FROM debian:bookworm-slim AS builder
RUN apt-get update && apt-get install -y --no-install-recommends \
build-essential cmake git zlib1g-dev libzip-dev libeigen3-dev ca-certificates
ARG KATAGO_VERSION=v1.16.4
RUN git clone --depth 1 --branch ${KATAGO_VERSION} https://github.com/lightvector/KataGo.git /src
WORKDIR /src/cpp
RUN cmake . -DUSE_BACKEND=EIGEN -DBUILD_DISTRIBUTED=0 -DUSE_AVX2=0 \
&& make -j$(nproc)
FROM python:3.11-slim-bookworm
RUN apt-get update && apt-get install -y --no-install-recommends libzip4 zlib1g
COPY --from=builder /src/cpp/katago /usr/local/bin/katago
WORKDIR /app
COPY requirements.txt .
RUN pip install --no-cache-dir -r requirements.txt
COPY analysis.cfg server.py katago-network.bin.gz /app/
ENV KATAGO_BIN=/usr/local/bin/katago \
KATAGO_MODEL=/app/katago-network.bin.gz \
KATAGO_CONFIG=/app/analysis.cfg
CMD ["uvicorn","server:app","--host","0.0.0.0","--port","8000"]
The 83 MB network sits in the image rather than being fetched at startup, which keeps cold starts fast and avoids a runtime dependency on KataGo’s distribution server. Compilation adds about 4 minutes to the build but only happens when the Dockerfile changes, since Dokploy caches the builder stage.
Search budget
maxVisits: 32 is the parameter that decides response time. On my M3 Max with the Metal backend the same call takes ~150 ms; on the ARM VPS with no SIMD acceleration it takes 2.5 to 4.5 seconds depending on tree depth. That is slow enough that the frontend shows a “KataGo thinking” indicator on the board. Higher visit counts barely change the chosen move on a board this small; KataGo’s policy network already concentrates probability on a few candidate points and MCTS just confirms.
Scoring
The frontend still does scoring locally. There is no point round-tripping to KataGo for area counting on a 5x5 board when the JavaScript implementation from the previous post already works. KataGo only runs when it is the bot’s turn to move.

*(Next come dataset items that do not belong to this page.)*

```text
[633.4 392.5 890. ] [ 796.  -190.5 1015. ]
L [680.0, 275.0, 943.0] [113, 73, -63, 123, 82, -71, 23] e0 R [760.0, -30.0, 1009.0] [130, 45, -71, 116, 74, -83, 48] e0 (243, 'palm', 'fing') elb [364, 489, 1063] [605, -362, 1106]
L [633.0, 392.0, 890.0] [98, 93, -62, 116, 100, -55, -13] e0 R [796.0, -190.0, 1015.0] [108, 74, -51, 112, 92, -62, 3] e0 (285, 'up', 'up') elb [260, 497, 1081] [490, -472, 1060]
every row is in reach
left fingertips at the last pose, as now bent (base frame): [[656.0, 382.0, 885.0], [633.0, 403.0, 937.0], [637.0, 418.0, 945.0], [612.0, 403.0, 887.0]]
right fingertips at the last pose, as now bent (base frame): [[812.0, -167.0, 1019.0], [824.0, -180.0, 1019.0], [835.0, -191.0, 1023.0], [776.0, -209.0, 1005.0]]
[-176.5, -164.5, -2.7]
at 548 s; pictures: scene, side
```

What changed between the two demos
The 2-ply bot played stones into capture early in the game until I added the second ply of lookahead. KataGo never does this - it has read enough Go positions to know that an unsupported stone next to two opponent stones is dead. Watching it play 5x5 is closer to playing a strong club player than playing a search algorithm: it picks moves that look obvious in retrospect and crushes anyone who is not playing the perfect Black sequence.
The server itself is small enough that it shares the same Hetzner VPS as the rest of the site, alongside the Astro build, the previous-post demos, and a few unrelated containers.